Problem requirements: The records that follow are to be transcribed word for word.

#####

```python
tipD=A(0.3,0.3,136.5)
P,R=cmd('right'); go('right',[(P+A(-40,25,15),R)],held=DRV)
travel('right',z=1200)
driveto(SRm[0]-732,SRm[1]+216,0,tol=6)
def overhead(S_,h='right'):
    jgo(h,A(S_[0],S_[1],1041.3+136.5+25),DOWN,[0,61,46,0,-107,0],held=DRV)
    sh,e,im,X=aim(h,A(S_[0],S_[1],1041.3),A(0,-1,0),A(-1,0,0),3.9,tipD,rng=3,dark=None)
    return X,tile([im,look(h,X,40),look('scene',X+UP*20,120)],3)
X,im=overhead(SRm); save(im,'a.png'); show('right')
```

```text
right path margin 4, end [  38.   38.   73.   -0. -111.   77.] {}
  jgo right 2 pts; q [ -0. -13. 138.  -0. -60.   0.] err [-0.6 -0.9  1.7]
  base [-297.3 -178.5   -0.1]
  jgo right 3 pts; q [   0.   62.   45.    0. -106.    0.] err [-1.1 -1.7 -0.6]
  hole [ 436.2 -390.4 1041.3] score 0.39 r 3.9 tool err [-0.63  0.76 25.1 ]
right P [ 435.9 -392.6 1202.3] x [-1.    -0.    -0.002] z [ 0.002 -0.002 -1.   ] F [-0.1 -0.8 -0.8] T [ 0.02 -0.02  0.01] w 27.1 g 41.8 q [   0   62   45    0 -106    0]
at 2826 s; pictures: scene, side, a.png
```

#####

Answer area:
```python
tipD=A(0.3,0.3,136.5)
P,R=cmd('right'); go('right',[(P+A(-40,25,15),R)],held=DRV)
travel('right',z=1200)
driveto(SRm[0]-732,SRm[1]+216,0,tol=6)
def overhead(S_,h='right'):
    jgo(h,A(S_[0],S_[1],1041.3+136.5+25),DOWN,[0,61,46,0,-107,0],held=DRV)
    sh,e,im,X=aim(h,A(S_[0],S_[1],1041.3),A(0,-1,0),A(-1,0,0),3.9,tipD,rng=3,dark=None)
    return X,tile([im,look(h,X,40),look('scene',X+UP*20,120)],3)
X,im=overhead(SRm); save(im,'a.png'); show('right')
```

```text
right path margin 4, end [  38.   38.   73.   -0. -111.   77.] {}
  jgo right 2 pts; q [ -0. -13. 138.  -0. -60.   0.] err [-0.6 -0.9  1.7]
  base [-297.3 -178.5   -0.1]
  jgo right 3 pts; q [   0.   62.   45.    0. -106.    0.] err [-1.1 -1.7 -0.6]
  hole [ 436.2 -390.4 1041.3] score 0.39 r 3.9 tool err [-0.63  0.76 25.1 ]
right P [ 435.9 -392.6 1202.3] x [-1.    -0.    -0.002] z [ 0.002 -0.002 -1.   ] F [-0.1 -0.8 -0.8] T [ 0.02 -0.02  0.01] w 27.1 g 41.8 q [   0   62   45    0 -106    0]
at 2826 s; pictures: scene, side, a.png
```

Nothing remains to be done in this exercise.